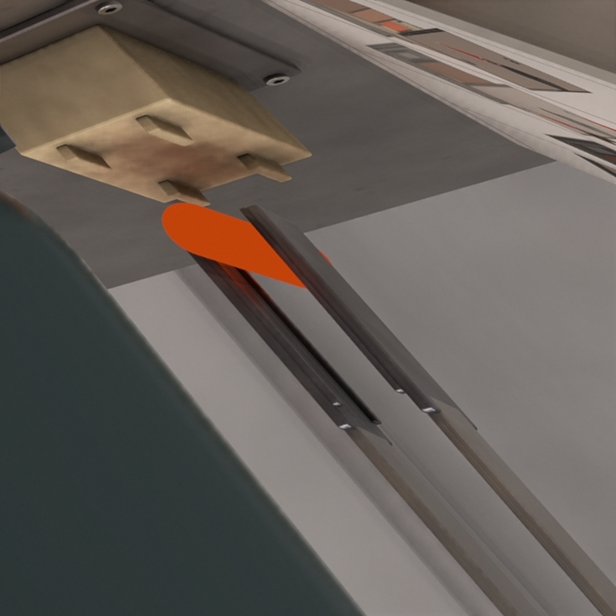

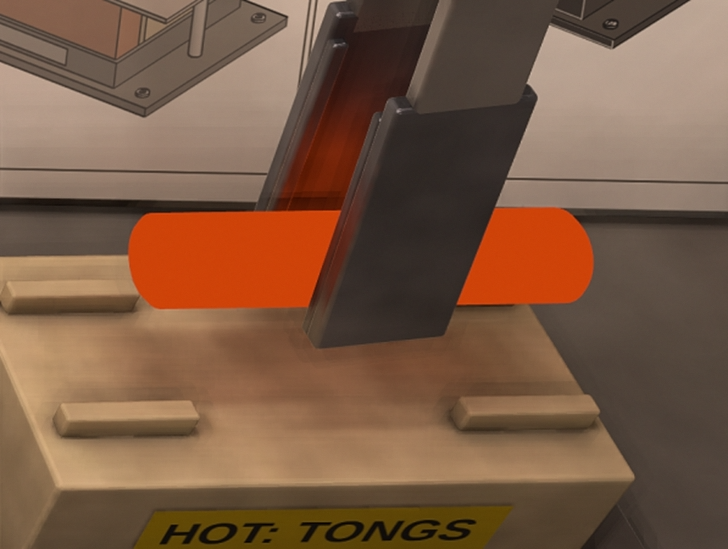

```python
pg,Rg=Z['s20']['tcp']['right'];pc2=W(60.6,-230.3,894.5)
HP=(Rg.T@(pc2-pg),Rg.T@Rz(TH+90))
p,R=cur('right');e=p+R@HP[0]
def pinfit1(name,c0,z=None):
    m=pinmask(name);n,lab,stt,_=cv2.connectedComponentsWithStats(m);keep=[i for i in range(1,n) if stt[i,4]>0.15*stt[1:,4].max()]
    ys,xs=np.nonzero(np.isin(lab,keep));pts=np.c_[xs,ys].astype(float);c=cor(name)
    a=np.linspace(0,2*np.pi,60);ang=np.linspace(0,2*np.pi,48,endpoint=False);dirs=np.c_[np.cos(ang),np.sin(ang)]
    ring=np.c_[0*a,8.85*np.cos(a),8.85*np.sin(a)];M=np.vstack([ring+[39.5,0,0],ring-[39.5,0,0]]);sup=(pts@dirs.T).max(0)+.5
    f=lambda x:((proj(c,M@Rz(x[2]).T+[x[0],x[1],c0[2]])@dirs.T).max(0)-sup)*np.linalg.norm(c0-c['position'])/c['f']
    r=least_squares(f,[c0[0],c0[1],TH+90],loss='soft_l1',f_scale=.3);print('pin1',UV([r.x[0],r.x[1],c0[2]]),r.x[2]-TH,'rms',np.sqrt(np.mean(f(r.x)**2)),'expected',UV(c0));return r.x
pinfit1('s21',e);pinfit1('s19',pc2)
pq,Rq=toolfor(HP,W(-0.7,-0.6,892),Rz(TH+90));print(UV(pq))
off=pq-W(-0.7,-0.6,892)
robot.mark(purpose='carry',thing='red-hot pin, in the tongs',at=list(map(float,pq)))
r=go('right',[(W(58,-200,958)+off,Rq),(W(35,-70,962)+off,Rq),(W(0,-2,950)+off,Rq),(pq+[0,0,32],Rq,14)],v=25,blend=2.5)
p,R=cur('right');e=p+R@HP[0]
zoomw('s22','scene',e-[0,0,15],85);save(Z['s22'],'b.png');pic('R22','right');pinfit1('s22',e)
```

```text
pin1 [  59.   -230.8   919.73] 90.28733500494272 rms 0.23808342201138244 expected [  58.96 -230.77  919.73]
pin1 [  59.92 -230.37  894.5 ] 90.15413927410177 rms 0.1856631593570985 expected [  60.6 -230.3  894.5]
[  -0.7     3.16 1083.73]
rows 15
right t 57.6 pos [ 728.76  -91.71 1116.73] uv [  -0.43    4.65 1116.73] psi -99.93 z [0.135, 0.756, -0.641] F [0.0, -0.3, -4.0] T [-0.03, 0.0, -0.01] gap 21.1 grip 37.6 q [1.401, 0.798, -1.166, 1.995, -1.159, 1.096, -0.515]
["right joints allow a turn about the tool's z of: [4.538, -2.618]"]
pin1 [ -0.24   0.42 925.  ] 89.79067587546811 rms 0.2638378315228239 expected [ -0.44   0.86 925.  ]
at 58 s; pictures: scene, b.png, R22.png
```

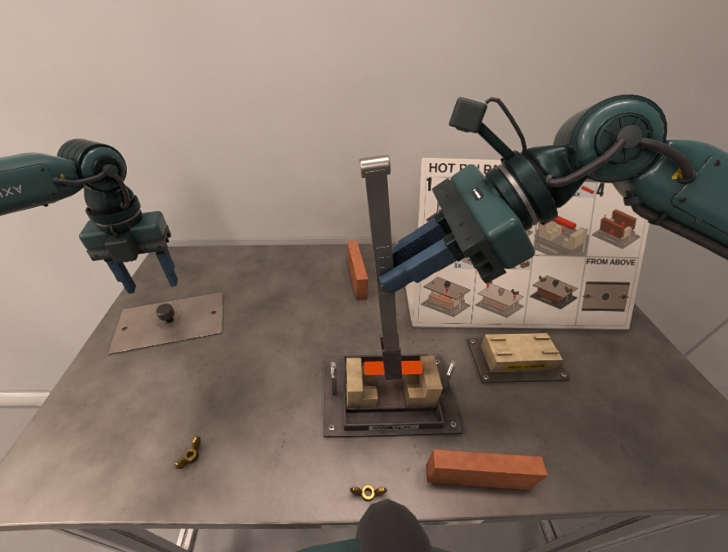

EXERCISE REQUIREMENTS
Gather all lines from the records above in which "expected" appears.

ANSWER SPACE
    r=least_squares(f,[c0[0],c0[1],TH+90],loss='soft_l1',f_scale=.3);print('pin1',UV([r.x[0],r.x[1],c0[2]]),r.x[2]-TH,'rms',np.sqrt(np.mean(f(r.x)**2)),'expected',UV(c0));return r.x
pin1 [  59.   -230.8   919.73] 90.28733500494272 rms 0.23808342201138244 expected [  58.96 -230.77  919.73]
pin1 [  59.92 -230.37  894.5 ] 90.15413927410177 rms 0.1856631593570985 expected [  60.6 -230.3  894.5]
pin1 [ -0.24   0.42 925.  ] 89.79067587546811 rms 0.2638378315228239 expected [ -0.44   0.86 925.  ]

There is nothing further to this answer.